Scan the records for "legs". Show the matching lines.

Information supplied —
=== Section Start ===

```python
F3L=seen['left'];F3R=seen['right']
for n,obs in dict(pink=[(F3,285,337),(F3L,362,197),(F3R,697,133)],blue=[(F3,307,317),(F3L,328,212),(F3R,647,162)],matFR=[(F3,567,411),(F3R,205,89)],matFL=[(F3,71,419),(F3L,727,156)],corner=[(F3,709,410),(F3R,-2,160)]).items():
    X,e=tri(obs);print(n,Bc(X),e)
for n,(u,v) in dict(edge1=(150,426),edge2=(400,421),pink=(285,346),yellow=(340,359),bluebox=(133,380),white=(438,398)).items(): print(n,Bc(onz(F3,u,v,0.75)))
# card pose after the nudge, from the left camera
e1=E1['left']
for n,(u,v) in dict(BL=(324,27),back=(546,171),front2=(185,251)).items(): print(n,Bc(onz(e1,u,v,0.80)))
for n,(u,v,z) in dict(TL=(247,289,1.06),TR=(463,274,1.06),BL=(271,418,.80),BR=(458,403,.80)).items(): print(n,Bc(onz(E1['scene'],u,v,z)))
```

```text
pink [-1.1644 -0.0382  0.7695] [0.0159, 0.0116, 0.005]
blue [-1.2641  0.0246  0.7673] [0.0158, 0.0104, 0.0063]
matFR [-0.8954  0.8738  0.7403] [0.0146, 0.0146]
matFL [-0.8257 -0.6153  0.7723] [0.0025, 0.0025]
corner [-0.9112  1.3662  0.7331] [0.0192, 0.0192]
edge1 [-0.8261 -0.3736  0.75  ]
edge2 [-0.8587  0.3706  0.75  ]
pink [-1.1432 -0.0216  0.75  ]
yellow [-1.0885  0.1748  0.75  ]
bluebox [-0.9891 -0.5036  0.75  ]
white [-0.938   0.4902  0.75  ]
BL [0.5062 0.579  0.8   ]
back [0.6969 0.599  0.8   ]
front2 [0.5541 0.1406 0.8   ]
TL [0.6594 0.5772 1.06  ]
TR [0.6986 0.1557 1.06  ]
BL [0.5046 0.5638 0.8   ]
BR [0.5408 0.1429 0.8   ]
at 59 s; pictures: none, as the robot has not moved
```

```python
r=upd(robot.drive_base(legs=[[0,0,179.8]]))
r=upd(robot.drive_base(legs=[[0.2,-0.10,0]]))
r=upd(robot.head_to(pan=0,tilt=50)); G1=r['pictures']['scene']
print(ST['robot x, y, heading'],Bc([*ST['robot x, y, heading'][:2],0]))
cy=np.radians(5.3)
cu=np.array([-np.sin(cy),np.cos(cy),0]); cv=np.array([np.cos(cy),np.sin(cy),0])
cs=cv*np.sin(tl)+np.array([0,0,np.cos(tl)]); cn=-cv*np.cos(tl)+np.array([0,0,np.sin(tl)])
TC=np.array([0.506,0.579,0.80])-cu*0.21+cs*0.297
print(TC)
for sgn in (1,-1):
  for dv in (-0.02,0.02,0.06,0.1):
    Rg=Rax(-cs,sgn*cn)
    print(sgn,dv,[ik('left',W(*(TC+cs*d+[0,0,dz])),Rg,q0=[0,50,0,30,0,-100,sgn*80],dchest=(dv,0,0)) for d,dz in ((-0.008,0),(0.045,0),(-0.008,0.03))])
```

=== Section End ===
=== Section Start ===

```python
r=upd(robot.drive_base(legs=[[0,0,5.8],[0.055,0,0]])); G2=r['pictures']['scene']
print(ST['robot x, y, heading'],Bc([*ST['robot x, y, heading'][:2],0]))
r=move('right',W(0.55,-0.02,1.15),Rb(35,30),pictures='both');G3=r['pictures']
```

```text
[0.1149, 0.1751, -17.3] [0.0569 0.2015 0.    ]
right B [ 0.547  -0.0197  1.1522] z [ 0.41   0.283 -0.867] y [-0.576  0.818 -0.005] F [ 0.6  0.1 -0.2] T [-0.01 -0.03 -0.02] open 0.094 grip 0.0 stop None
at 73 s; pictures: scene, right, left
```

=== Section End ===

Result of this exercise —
r=upd(robot.drive_base(legs=[[0,0,179.8]]))
r=upd(robot.drive_base(legs=[[0.2,-0.10,0]]))
r=upd(robot.drive_base(legs=[[0,0,5.8],[0.055,0,0]])); G2=r['pictures']['scene']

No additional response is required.